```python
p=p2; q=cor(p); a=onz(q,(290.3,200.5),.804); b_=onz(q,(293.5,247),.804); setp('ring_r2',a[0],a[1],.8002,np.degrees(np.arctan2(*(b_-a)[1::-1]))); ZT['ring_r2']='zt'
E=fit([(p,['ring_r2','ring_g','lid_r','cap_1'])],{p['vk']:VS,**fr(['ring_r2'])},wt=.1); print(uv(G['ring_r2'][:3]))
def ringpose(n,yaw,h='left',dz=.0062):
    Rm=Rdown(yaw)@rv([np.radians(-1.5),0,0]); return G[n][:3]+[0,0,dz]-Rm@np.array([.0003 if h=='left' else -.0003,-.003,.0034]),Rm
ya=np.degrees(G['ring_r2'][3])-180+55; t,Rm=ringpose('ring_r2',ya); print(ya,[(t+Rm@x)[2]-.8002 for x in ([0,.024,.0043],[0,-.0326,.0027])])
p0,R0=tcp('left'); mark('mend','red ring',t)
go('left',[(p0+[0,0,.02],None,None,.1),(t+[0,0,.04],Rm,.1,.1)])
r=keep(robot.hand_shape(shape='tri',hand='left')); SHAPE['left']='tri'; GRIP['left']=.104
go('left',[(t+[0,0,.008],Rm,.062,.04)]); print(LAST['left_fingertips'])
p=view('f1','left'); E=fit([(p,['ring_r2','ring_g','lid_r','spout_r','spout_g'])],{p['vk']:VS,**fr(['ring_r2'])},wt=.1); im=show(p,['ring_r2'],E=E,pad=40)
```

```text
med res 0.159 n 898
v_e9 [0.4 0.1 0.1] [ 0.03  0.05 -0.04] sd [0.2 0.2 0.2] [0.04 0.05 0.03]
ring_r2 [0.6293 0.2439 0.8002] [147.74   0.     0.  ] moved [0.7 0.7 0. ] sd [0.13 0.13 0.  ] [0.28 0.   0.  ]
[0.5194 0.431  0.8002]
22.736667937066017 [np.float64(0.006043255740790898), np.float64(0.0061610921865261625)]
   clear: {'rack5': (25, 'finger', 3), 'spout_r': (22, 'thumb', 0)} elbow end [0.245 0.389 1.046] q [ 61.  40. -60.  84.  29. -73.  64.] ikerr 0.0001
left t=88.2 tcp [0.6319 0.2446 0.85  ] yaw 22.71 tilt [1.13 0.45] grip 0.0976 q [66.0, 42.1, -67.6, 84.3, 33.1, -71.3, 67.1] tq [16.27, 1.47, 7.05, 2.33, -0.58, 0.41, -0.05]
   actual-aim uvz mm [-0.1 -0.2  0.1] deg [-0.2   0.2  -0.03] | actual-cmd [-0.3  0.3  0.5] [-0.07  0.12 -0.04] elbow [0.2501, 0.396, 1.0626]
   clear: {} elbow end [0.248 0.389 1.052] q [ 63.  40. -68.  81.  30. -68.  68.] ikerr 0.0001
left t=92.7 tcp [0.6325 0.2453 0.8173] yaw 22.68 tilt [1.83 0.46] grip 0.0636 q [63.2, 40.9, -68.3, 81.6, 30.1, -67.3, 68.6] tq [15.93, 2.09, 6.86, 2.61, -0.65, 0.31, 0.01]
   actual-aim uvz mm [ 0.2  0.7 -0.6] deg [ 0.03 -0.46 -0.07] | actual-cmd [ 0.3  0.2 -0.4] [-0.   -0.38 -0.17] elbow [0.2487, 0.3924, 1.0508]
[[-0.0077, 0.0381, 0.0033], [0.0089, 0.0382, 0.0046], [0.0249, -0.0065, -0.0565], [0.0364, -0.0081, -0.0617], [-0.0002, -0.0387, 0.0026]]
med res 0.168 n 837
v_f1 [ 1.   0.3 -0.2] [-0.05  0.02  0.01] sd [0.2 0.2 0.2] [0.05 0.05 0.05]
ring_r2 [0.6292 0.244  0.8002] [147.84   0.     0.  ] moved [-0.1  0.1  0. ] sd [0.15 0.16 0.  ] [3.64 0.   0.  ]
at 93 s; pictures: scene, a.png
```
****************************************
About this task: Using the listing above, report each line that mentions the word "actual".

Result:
   actual-aim uvz mm [-0.1 -0.2  0.1] deg [-0.2   0.2  -0.03] | actual-cmd [-0.3  0.3  0.5] [-0.07  0.12 -0.04] elbow [0.2501, 0.396, 1.0626]
   actual-aim uvz mm [ 0.2  0.7 -0.6] deg [ 0.03 -0.46 -0.07] | actual-cmd [ 0.3  0.2 -0.4] [-0.   -0.38 -0.17] elbow [0.2487, 0.3924, 1.0508]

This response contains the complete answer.